Salzburg: Sunday, October 16, 2005

You often wonder how it is that when you are traveling the only trains, planes or automobiles that are going to your destination either leave late at night or at some ungodly hour in the morning. We had a 5 am alarm set and managed to get out the door by 5:25. Not too bad. Even Brian was impressed. Hiking through the empty streets of Venice at 5 something in the morning was a little eerie. Because it was a Sunday there were no market shops opening up. All we had was fog and silence.

We hopped onto our water bus at 5:50 and got to the train station around 30 minutes later. By this time there were at least a few more people around. We had to get reservations for our train to Austria which cost a couple of Euro each but at least this meant no chance of musical chairs.

The train ride was uneventful and beautiful. Things started to get more and more mountainous as we moved into northern Italy. As pretty as the vineyards were, and the seascapes, I think we had all been missing our mountains from back home. While the Alps resembled the Rockies they were also very different. With the inclining pitch of the rooftops, we could also tell we were entering snow country.

We had to change trains onto the Austrian system in the small mountain town of Villach. We stepped off the train loaded with our packs and took in a breath of very cold, very dry air. We were home! Out came the fleece. As we wandered through the station for the 45 minute lay-over the kids commented on how clean and very organized everything was. They had no idea….

The train to Salzburg left on time; exactly on time. It was certainly one of the prettiest rides we have had yet. Blue sky, lots of green pastures and chalets, and the mountains all changing colours. We were thankful for the great weather.

Arriving in Salzburg (exactly on time) we quickly got our bearings and a map of the city. The apartment we had rented was only around 15 minutes walk away so we marched on. We came to the first stop light along with the other pedestrians. No traffic coming so the kids were ready to head off across the street. Hold on. “You’re not in Italy any more Dorothy”. There are rules in Austria, and people follow those rules. If the little man in the light standard is not green, you don’t walk. Brian was appreciating the order and smiling during the walk to the apartment.

The apartment we had booked for the next 3 days was acceptable. Not great, but very, very cheap (60 Euro / night in Salzburg). Full kitchen and it was clean enough. We had certainly stayed in worse places on this trip. A quick unpack and we were off to tour the city. Nothing formal but we wanted to get our bearings. Old Town (another UNESCO world heritage site) was around 30 minutes walk down the river. By this time it was 2:00 and the kids hadn’t had lunch yet. We tromped past the McDonalds and the Burger Kings and straight up to the first sausage stand we could find. It was great.
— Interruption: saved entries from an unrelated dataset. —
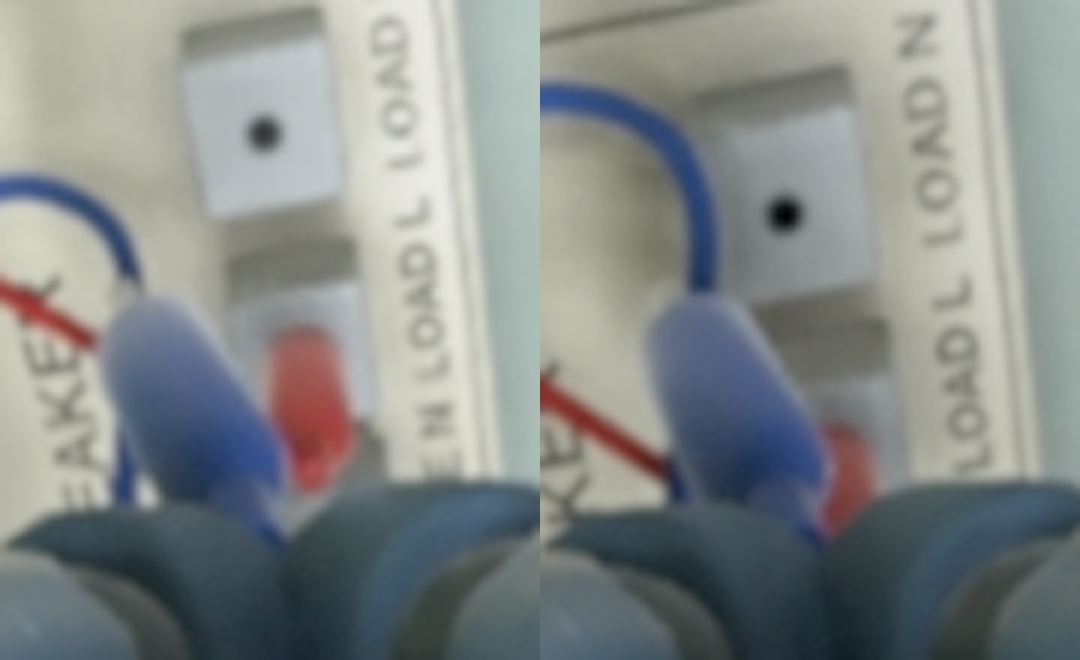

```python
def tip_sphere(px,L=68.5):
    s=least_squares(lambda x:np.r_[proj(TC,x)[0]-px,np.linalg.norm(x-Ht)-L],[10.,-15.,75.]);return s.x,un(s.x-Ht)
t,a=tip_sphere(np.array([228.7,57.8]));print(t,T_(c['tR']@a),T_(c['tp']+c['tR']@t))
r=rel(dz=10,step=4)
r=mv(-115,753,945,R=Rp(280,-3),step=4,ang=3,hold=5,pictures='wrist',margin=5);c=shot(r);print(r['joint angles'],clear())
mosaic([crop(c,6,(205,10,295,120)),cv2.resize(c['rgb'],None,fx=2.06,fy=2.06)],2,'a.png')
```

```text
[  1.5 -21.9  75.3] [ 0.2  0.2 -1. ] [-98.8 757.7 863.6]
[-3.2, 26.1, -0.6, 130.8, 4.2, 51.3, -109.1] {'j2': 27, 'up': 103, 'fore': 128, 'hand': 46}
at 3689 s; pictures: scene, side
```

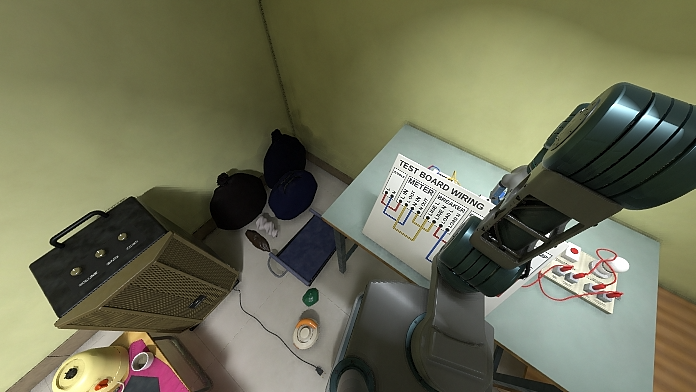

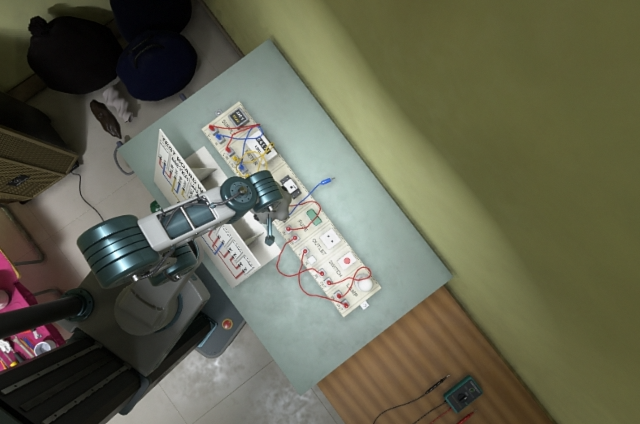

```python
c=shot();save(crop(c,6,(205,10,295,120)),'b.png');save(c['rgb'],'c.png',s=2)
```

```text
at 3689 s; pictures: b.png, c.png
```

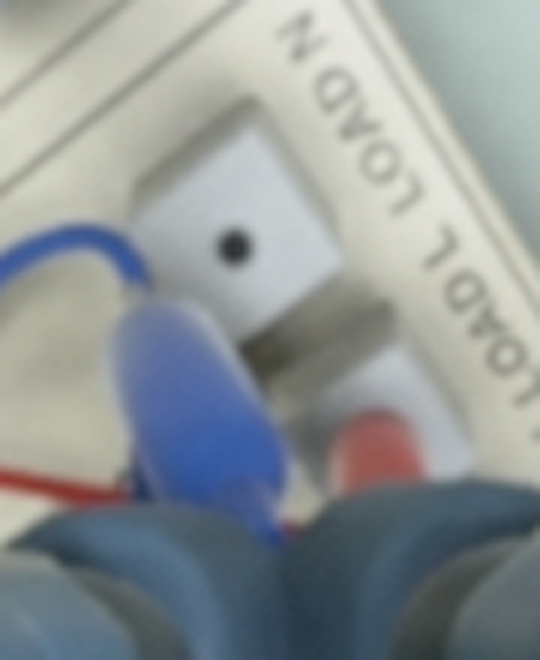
We managed to identify all the key places we wanted to visit and had a good wander around. Debbie found some amazing hand painted egg shells that she wanted for Easter and Christmas. A very animated discussion ensued about the intelligence of purchasing egg shells and attempting to ship them back to Calgary. After the Murano discussion things were pretty much stacked against Brian and logic was not going to prevail this time. Brian ended up waiting outside in a huff looking longingly at very large steins of beer in the local shops. 45 minutes later out came the family, with no eggs in hand. Turns out it was going to cost more to ship the eggs than to buy them. Even Debbie had trouble justifying that one.

It was Sunday, outside of tourist season and everything was closed. We couldn’t even find a small corner store open. We actually ended up back at the Train station using their internet café which allowed us to hook up the laptop and download our emails. The only thing around to eat at that time was either Pizza (had enough of that), or Burger King. Fries won out although we weren’t overly hungry.

The plans for tomorrow were the Grossglockner Highway and Ice Caves via a rented car.

Salzburg : Monday, October 17, 2005

Sometimes you just have to draw a line in the sand and not cross it. We had gotten up early and were waiting at the car rental places to rent a small car. Brian was hoping to get one for 40 Euro and was not prepared to go above 75 Euro. Figuring gas and everything else it was hard to justify spending what would have been 180 Cdn to tour what were basically the Rocky Mountains; especially when we were going to be driving through them in another 4-5 weeks coming south.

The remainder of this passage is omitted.